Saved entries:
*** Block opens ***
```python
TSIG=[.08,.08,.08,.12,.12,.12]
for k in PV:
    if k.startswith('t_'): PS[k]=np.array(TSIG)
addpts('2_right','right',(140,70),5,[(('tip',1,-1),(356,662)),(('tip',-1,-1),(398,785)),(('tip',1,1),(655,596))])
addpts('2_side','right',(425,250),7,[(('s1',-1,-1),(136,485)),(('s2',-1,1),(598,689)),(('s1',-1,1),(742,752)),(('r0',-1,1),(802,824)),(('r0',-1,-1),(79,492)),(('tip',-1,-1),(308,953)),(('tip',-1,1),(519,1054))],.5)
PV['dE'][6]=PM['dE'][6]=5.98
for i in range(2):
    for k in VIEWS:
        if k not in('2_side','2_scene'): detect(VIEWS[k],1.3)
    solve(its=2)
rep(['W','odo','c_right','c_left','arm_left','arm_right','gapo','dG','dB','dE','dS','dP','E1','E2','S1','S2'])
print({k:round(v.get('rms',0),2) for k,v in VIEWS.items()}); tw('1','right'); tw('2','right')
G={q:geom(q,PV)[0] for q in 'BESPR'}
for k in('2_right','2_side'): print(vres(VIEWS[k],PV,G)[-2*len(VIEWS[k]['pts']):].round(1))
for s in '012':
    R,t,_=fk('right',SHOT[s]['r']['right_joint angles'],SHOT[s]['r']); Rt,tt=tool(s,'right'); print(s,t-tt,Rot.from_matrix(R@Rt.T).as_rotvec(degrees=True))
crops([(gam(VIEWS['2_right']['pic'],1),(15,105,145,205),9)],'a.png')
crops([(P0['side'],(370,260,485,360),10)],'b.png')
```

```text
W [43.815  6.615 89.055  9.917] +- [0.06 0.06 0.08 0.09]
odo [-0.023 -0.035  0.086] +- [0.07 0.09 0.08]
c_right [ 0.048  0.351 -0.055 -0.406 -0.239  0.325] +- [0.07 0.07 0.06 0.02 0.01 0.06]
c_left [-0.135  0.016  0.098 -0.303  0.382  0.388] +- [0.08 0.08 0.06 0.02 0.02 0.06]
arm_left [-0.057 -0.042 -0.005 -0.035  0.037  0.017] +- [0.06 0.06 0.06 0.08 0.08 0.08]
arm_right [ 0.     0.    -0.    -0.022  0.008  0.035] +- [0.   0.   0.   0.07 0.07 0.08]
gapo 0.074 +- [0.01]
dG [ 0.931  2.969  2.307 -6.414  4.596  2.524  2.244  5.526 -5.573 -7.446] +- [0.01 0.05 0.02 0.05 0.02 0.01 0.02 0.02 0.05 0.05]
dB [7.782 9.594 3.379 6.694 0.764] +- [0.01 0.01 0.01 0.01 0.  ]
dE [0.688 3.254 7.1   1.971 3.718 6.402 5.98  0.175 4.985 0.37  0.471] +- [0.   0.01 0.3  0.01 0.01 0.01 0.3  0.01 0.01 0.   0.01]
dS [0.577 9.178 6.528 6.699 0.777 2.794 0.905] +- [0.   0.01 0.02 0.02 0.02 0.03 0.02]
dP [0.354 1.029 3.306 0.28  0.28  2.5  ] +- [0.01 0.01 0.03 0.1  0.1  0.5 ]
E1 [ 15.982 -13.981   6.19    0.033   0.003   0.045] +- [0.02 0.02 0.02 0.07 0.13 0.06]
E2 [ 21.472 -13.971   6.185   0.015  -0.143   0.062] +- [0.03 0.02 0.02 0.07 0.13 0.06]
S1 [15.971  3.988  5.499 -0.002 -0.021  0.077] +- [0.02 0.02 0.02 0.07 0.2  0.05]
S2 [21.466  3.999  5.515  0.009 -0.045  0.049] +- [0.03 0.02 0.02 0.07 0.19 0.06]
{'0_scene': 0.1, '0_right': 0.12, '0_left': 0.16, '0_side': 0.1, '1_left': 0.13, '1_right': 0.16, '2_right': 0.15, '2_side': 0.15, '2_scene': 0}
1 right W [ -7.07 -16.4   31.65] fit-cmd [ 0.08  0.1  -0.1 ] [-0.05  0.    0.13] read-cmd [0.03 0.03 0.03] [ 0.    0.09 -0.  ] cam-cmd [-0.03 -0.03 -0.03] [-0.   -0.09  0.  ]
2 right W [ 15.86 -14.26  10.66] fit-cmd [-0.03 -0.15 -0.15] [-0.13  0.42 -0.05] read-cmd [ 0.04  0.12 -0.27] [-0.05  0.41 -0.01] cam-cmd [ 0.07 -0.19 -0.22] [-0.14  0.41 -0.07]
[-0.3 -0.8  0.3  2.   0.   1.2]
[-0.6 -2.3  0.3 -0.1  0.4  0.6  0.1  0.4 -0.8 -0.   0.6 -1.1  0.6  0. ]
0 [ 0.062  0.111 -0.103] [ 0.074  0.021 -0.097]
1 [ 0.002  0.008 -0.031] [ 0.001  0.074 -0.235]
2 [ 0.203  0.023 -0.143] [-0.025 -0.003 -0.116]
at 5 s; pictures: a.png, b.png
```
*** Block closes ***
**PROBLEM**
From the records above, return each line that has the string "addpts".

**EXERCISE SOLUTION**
addpts('2_right','right',(140,70),5,[(('tip',1,-1),(356,662)),(('tip',-1,-1),(398,785)),(('tip',1,1),(655,596))])
addpts('2_side','right',(425,250),7,[(('s1',-1,-1),(136,485)),(('s2',-1,1),(598,689)),(('s1',-1,1),(742,752)),(('r0',-1,1),(802,824)),(('r0',-1,-1),(79,492)),(('tip',-1,-1),(308,953)),(('tip',-1,1),(519,1054))],.5)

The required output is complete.